Did Pollock have a further autobiography in mind all along? I would be surprised if not, but in any event so well did Pollock and Bradman eventually get on that towards the end of the series Pollock was invited to Bradman’s home and left with a gentleman’s agreement that Pollock had two months in which to put together a book contract.

In the event Pollock had no trouble in putting a deal together. The News of the World wanted to serialise the story and Stanley Paul to publish the book. The newspaper agreed to pay Pollock £1,000 to write the book, presumably plus expenses. Today’s equivalent would be around £70,000. Bradman, naturally, negotiated his own price and all that Pollock would say on that subject was that it was a lot more than I got, and quite rightly too. Part of the reason for that comment was, no doubt, because when Pollock arrived in Australia in the 1937/38 summer he was greeted by a Bradman who had already written a large part of the book. My Cricketing Life was published in July 1938, part way through that summer’s Ashes series.

In 1938/39 Pollock spent a third English winter in the southern hemisphere when he accompanied Walter Hammond’s England side to South Africa. In recent years two books have emerged on that series, which culminated in the infamous ‘timeless test’ that had to be left drawn after nine days play in order to facilitate the English team being able to rendezvous with the ship due to take them home. Before 1997 however there was nothing on the last cricket tour of the inter war period other than Pollock’s final book, Talking of Cricket which, published in 1941, contained amongst its nineteen chapters one entitled Nine Days’ Wonder. It was, by a distance, the longest of the nineteen and for once Pollock’s writing was a straightforward report of a game of cricket, and a very good one as well.

As for the eighteen briefer chapters in Talking About Cricket the clue is in the title. Conversational in nature there are many anecdotes from Pollock alongside his impressions of the game over a lifetime of watching the all time greats. There are also a few autobiographical snippets, although those are always incidental to the main thrust of the essays in which they appear.
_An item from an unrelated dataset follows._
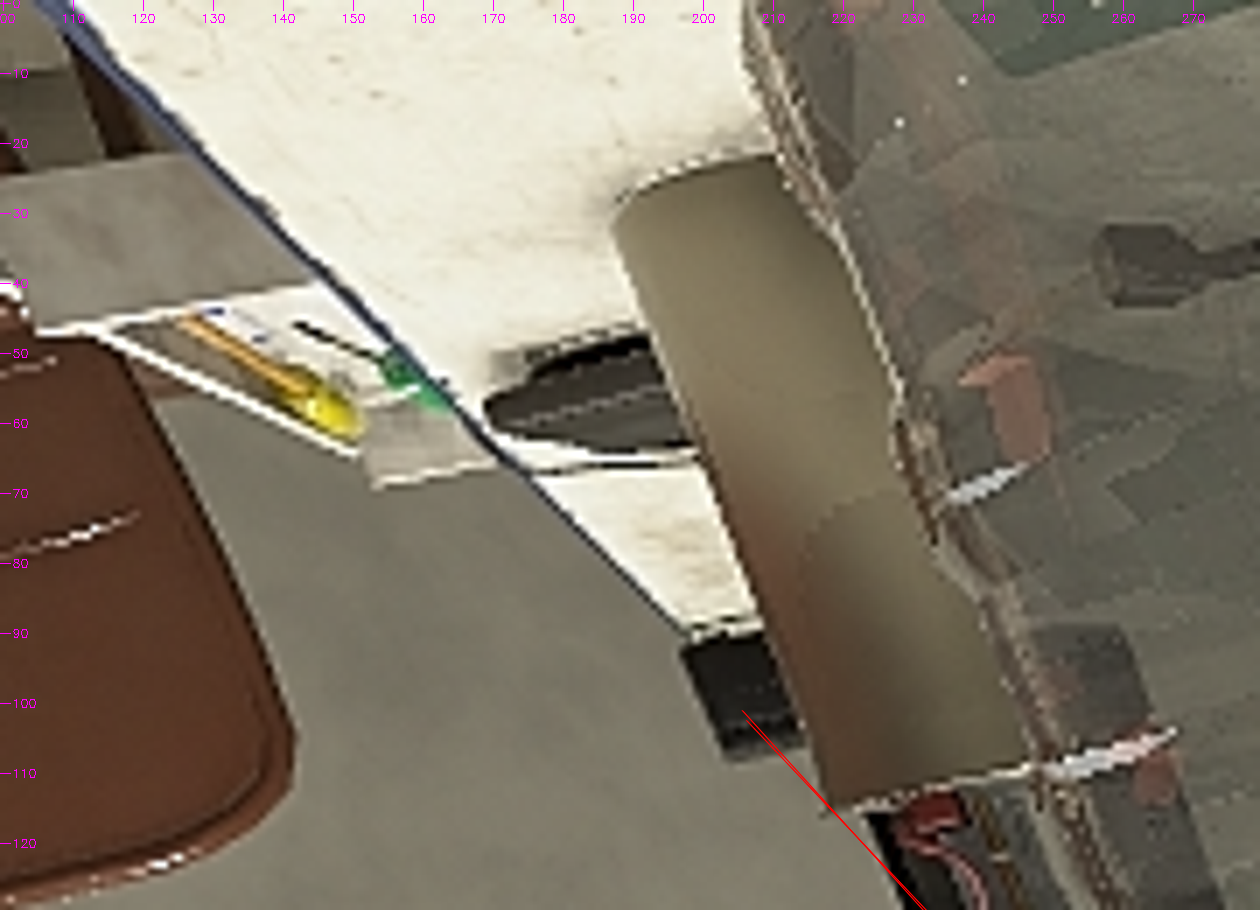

Despite being 57 when the Second World War broke out Pollock still joined up, this time being a Squadron Leader in the RAF Reserve whose role was in public relations at the Air Ministry. Sadly he did not live to see peace return, and died at home in Worthing in October 1944. The only obituary I have found that gives any insight into his personality appeared in The Stage, and described Pollock as though outwardly grave, he was a warm hearted companion, rich in humour and humanity, and a loyal friend. Cricket was not merely a game with him but a faith, as readers of his charming book Talking About Cricket will know before adding, perhaps not surprisingly given that The Stage was the weekly journal of the entertainment industry; his theatrical work was more professional, but he was a sound and kindly critic.

Comments

I am William Pollok’s niece and am looking for as much information zbout him and his wife Mercia Gregori nee McGlochlin as I can find.. My Father, Reginald was Williams youngest brother.
Jean Pollock.

Comment by Jean Pollock | 4:20pm GMT 8 December 2021

They are.my great grandparents. My grandmother Thérèse, is their daughter.